Massachusetts lawmakers in the coming months will be seeking to reconcile several comprehensive health system reform bills aimed at controlling rising health care costs, a follow-up to the enactment of a near-universal coverage expansion in 2006.
At this article’s deadline, several bills were in the state Legislature’s pipeline, including one introduced by the House on May 4 to cut $160 billion in health care spending over the next 15 years. The Senate, which released its own proposal on May 9, also was weighing legislation introduced in 2011 by Gov. Deval Patrick. His plan seeks to move all state-sponsored health coverage to a global fee payment system, while encouraging the growth of accountable care-type organizations, in which physicians and other health professionals would work together to improve health outcomes for patients and lower costs.
“I do think it’s going to happen,” Lynda Young, MD, the Massachusetts Medical Society’s president, said of the prospect that the governor would sign a cost-containment bill by July 31, the end of the state’s formal 2012 legislative session.
In a statement, Dr. Young applauded the inclusion of medical liability relief provisions in the House bill, which were based on language drafted by MMS and other major health advocacy organizations in the state. The measure includes a provision that would make physician apologies for an error inadmissible as evidence in a medical liability lawsuit.

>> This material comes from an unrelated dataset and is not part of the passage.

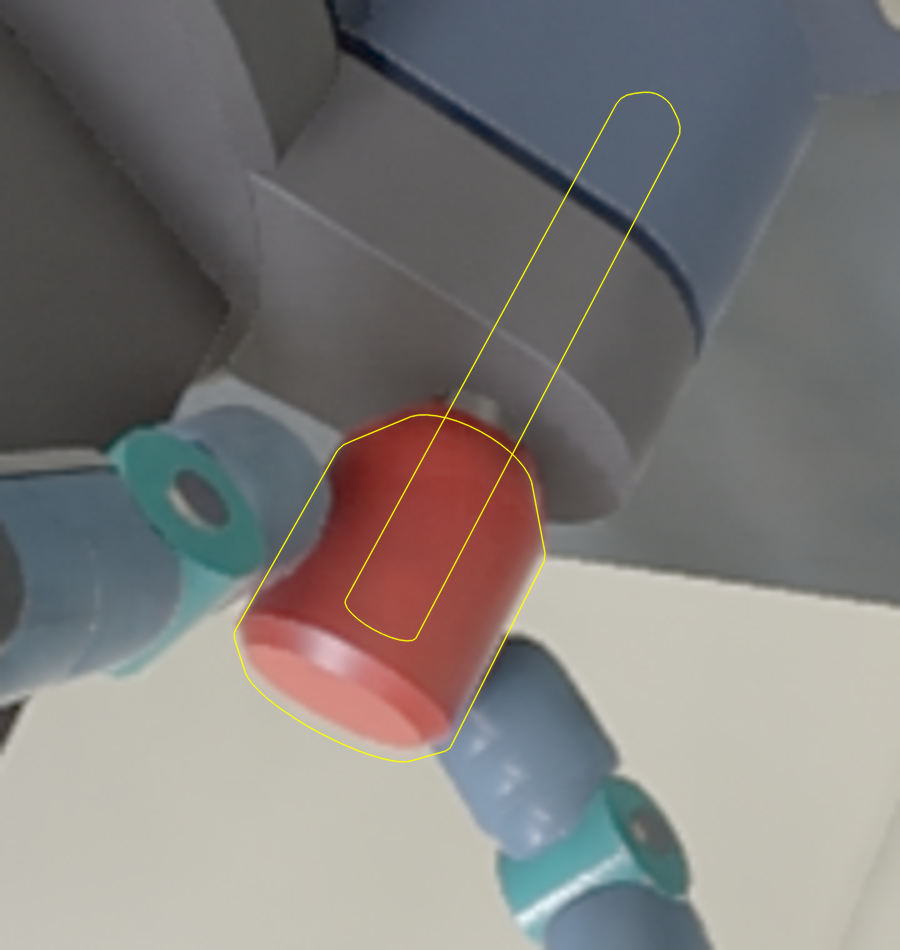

Patrick’s bill contains a similar provision, although Dr. Young said the language in the House bill provides more definition of the concept of “disclosure, apology and offer” than the Patrick bill does. In particular, the House bill would adopt Michigan’s model to resolve medical liability claims, establishing a 182-day waiting period upon filing a claim notice, “which allows time to do a root-cause analysis on why an error occurred,” Dr. Young said.
The bill also would set firm spending targets to encourage health professionals to help limit spending increases. Dr. Young said some of these cost-control mechanisms are too aggressive. One example is the bill’s proposed formula to control the rise in costs by linking them to the state’s gross domestic product minus 0.5% over a three-year time frame. “We were advocating that it be 1% above GDP over three to five years,” she said, a change that would not restrict cost growth as sharply.
The House bill contains language similar to the governor’s bill regarding provisions to establish accountable care organizations and alternative payment methodologies, such as global and bundled payments, allowing for voluntary participation on the part of physicians and patients. Under such models, doctors would receive set payments per a specific time period or patients’ episodes of care rather than just on the volume of services they provide.
A switch to a global payment system would eliminate some of the administrative burdens associated with fee-for-service billing, said Bill TenHoor, president of TenHoor & Associates, a health care consulting firm in Duxbury, Mass. “Physicians spend several hours a day with paperwork, and they’d prefer not to,” he said. Though procedure-based coding isn’t going to go away completely, global payments would give physicians more time to interact with their patients — particularly the sicker ones — if they are implemented effectively, TenHoor said.
But while the global payment concept has proven to control costs and is well accepted by a number of doctors, especially those in larger health systems, it “isn’t going to work in every practice system in every part of the state,” Dr. Young said.
In February, the AMA issued a manual to help physicians navigate emerging payment models that are being promoted as alternatives to fee-for-service, such as capitation, shared savings and bundled payments.